Wednesday, March 27, 2013

OBOC - Korea

As I start to write the review for "Please look after mom" I have no clue how it is going to go as i am very ambivalent about the novel. Kyung-sook Shin's novel won the Man Asia literary prize which is how I had heard about the novel. It was a very easy read, moving in many parts and quite well done technically (a second person narrative that works!). The ambivalence comes from the portrayal of the mother as the ultimate martyr and hence the soapy feel to the novel

It is the story of a hard working, illiterate, almost infallible mom who goes missing in Seoul on a visit from her village to the capital to see her grown up sons and daughters.

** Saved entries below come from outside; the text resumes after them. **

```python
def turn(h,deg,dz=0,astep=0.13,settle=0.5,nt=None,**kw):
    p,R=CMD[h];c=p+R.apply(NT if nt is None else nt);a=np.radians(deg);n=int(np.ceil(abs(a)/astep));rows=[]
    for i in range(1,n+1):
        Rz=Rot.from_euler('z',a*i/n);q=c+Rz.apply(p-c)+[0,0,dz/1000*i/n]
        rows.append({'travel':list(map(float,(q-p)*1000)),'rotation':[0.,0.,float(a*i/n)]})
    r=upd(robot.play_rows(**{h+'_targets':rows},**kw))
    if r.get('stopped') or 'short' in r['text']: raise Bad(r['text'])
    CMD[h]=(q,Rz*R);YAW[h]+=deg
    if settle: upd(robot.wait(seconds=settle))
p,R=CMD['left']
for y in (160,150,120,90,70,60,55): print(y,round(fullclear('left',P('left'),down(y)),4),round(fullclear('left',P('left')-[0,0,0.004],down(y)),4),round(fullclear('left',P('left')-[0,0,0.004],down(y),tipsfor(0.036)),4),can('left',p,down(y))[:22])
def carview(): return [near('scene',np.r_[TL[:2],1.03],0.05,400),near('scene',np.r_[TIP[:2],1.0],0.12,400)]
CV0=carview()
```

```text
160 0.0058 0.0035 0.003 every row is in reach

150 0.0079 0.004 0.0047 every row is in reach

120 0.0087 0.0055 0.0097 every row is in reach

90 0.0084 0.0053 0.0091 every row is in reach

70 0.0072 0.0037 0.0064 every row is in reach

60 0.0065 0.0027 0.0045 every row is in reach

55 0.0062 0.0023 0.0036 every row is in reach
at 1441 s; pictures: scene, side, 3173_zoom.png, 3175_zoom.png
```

The whole family frantically searches for mom following up on every small lead they hear from strangers. Mom is more present when missing than she ever was and every child recounts how much their mom has done for them over the years and how much they needed her.

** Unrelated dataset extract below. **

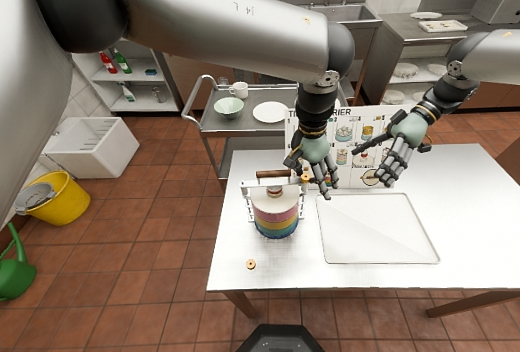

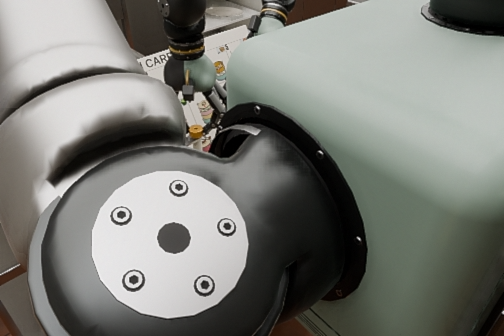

Mom gone missing is also a metaphor for traditional values slowly disappearing from Korean society as she writes about people holding ancestral rites in time-share vacation condos or hopping on planes going abroad. It juxtaposes a number of issues in today's recently modernized, traditional societies -parents Vs kids, arranged marriage Vs dating or choosing not to be married at all, traditional rituals Vs pressure on time etc

The novel is a guilt-trip as every child regrets for not taking good care of their martyr mom  (who at the very end of the book is compared to the ultimate martyr mom), and now full of penitence they all vow to be better persons.

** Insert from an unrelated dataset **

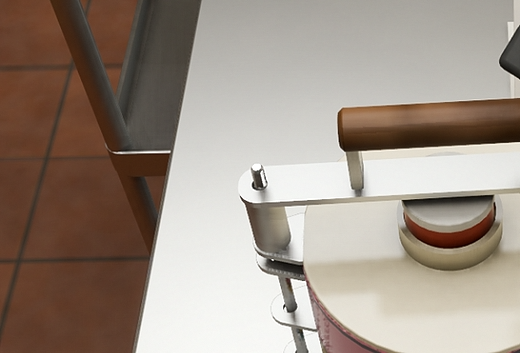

As an Indian woman/mom I can very well relate to MMS or Martyr Mom Syndrome. My mom was one of the early generations of working moms in India who actually chose to work outside the home and juggle motherhood at the same time. The "juggling" of motherhood and career was achieved by 1) totally ignoring her health 2) not really having a career 3) making her kids the center of her life. But working outside the home gave her independence, a sense of self and a break from us that she didn't have to turn into a martyr, just an overworked, tired mom.


As a teenager I remember often mocking her and remarking that I would never be like her when it would be my turn. And now that it is my turn, I realize that although i am not guilty about having a career and having to juggle motherhood, it seems that some of her traits are hardwired into my DNA.  When I found myself making vegan pad thai (one of my daughter's favorite dishes) at 5:30AM on a weekday for our lunch boxes it dawned on me that I AM my mom, minus the guilt (or so I think).

Anyway, coming back to the novel....I liked it for the most part except for the soapy bits. As you can see the novel did make me think about motherhood, my own mom and even my grandmom. It would have been nicer if she had managed to do all that with a bit of editing and without dishing out the guilt.